I guess this leads to two additional questions:
Is there a compelling reason why clang and gcc can't do the same
optimization when T == size_t and T == PRUint32 when using i*2?
What does MSVC do?

If the answer to the latter is "the same as gcc and clang", there's not
much we can do, but in the opposite case, gcc and clang could be
improved.

Mike

[David Rajchenbach-Teller]

On 12/13/11 2:53 PM, Benoit Jacob wrote:
> Ah, I understand the question now.
>
> I would say that the decision chart to decide which type to use is
> something like this, everytime one needs to choose an integer type:
>
> 1) Check if there is a role-specific type for what I need? E.g. size_t
> for array indices, uintptr_t for pointer arithmetic, etc.
> 2) Otherwise, check if I need a type-specific type. E.g. 32-bit for
> RGBA8888 pixels, etc.

> 3) Finally, if my use case isn't covered by an existing role-specific
> type and exact size doesn't matter, fall back to a 'standard type'
> like int, etc.

Such a chart should go into our Coding Guidelines.

Cheers,
David

[Neil]

Mike Hommey wrote:

>On Wed, Dec 14, 2011 at 01:36:12AM -0500, Justin Lebar wrote:
>
>
>>FWIW, Benoit and I played around with some compilers and arrays.
>>
>>If you have a vanilla
>>
>> for (T i = 0; i < n; i++) {
>> do_something_with(arr[i]);
>> }
>>
>>loop, then it appears that this is just as fast for T == PRUint32 and T == size_t on x86-64.
>>
>>But if you have inside the loop
>>
>> do_something_with(arr[i*2]);
>>
>>then gcc and clang are able to optimize the loop better if T == size_t. (In the size_t case, the compiler changes the loop index from i to 2*i, but with PRUint32, it multiplies i by 2 in every step.)
>>
>>This appears to apply to nsTArrays as well as raw arrays.
>>
>>
>I guess this leads to two additional questions:
>Is there a compelling reason why clang and gcc can't do the same optimization when T == size_t and T == PRUint32 when using i*2?
>What does MSVC do?
>
>

MSVC generally uses strength reduction on the i*2*sizeof(arr[0]) with
double-register-indirect addressing, although there are some edge cases
with static arrays or optimisation disabled.

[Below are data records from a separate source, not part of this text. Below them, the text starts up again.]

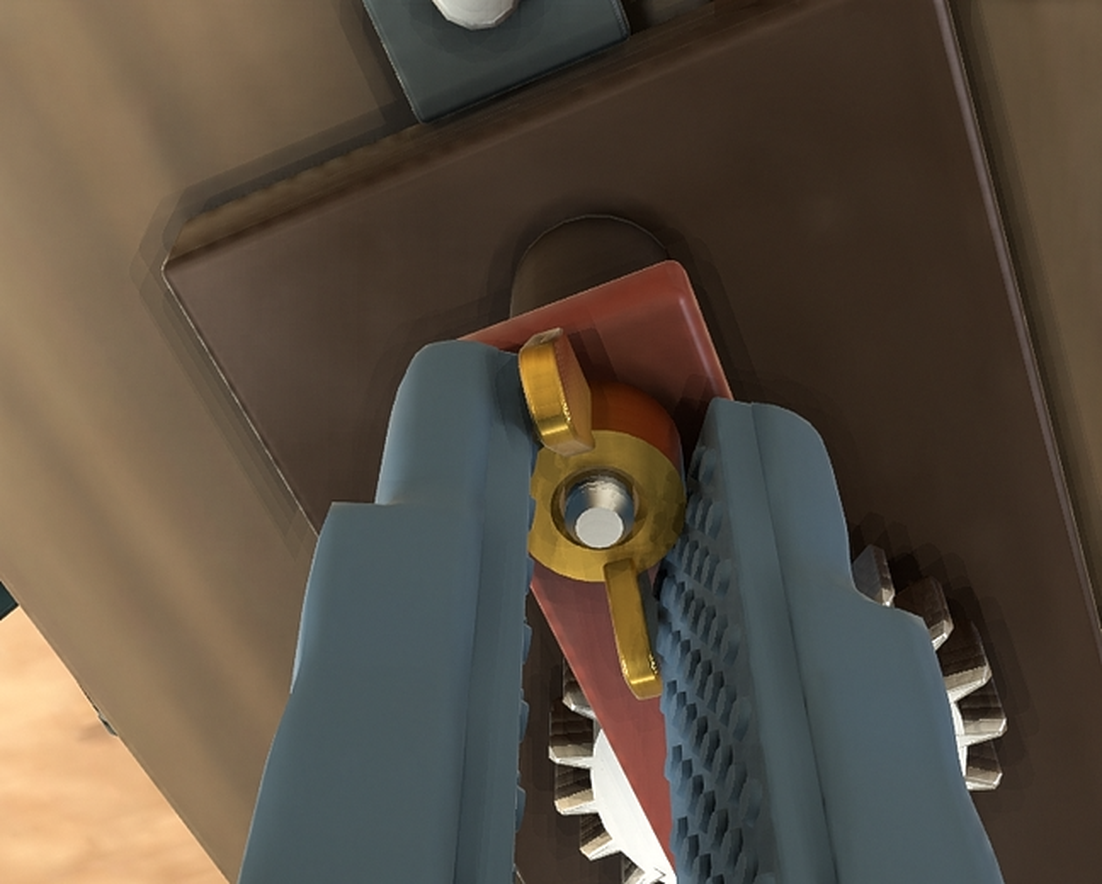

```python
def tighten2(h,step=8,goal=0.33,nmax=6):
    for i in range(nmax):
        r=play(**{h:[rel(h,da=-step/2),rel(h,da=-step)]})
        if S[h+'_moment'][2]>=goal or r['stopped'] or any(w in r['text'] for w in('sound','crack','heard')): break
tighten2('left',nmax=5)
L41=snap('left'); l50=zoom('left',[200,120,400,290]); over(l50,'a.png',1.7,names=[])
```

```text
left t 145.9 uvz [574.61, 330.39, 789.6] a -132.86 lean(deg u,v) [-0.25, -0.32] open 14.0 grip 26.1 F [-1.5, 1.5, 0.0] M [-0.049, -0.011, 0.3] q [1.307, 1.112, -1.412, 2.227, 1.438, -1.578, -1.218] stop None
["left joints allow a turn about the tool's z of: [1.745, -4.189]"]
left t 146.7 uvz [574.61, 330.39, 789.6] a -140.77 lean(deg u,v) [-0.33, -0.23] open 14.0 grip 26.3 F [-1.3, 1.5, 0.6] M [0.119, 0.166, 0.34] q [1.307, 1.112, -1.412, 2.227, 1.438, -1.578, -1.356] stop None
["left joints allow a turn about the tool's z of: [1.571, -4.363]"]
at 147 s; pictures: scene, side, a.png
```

For instance with
optimisation disabled and char arrays it doubles the second register in
hardware if you use size_t, while with optimisation enabled and string
literals with int indexes then it uses pointer arithmetic instead.

--
Warning: May contain traces of nuts.

[Neil]

Based on a remark by jlebar on IRC I tried it with 2*(size_t)i and it
uses the size_t code paths.

Actually, my methodology was bad. If I use a local variable for arr (I
was using static and extern variables) then when optimisation is enabled
I get hardware multiplication both for int and size_t indices. Only when
the array element reaches 8 bytes does it switch to pointer arithmetic
(although unlike the string literal case above it uses a second loop
variable).

[Justin Lebar]

derf has sagely advice, as usual:

Don't use unsigned integers as loop indices. Signed overflow is
undefined behavior, so the compiler can assume that your signed loop
index doesn't overflow. But the compiler has to correctly handle
unsigned overflow.

Indeed, glandium sees better code for some loops with int than with
unsigned int.

I wonder if Benoit would see better performance if he used ssize_t
instead of size_t in his matrix library.

See also http://blog.llvm.org/2011/05/what-every-c-programmer-should-know.html

[Neil]

Neil wrote:

> Actually, my methodology was bad. If I use a local variable for arr (I
> was using static and extern variables) then when optimisation is
> enabled I get hardware multiplication both for int and size_t indices.
> Only when the array element reaches 8 bytes does it switch to pointer
> arithmetic (although unlike the string literal case above it uses a
> second loop variable).

Unless you use an unsigned int index, in which case it prefers to use
pointer arithmetic instead of hardware multiplication.

[Benoit Jacob]

2011/12/14 Justin Lebar <justin...@gmail.com>:

> derf has sagely advice, as usual:
>
> Don't use unsigned integers as loop indices. Signed overflow is
> undefined behavior, so the compiler can assume that your signed loop
> index doesn't overflow. But the compiler has to correctly handle
> unsigned overflow.
>
> Indeed, glandium sees better code for some loops with int than with
> unsigned int.
>
> I wonder if Benoit would see better performance if he used ssize_t
> instead of size_t in his matrix library.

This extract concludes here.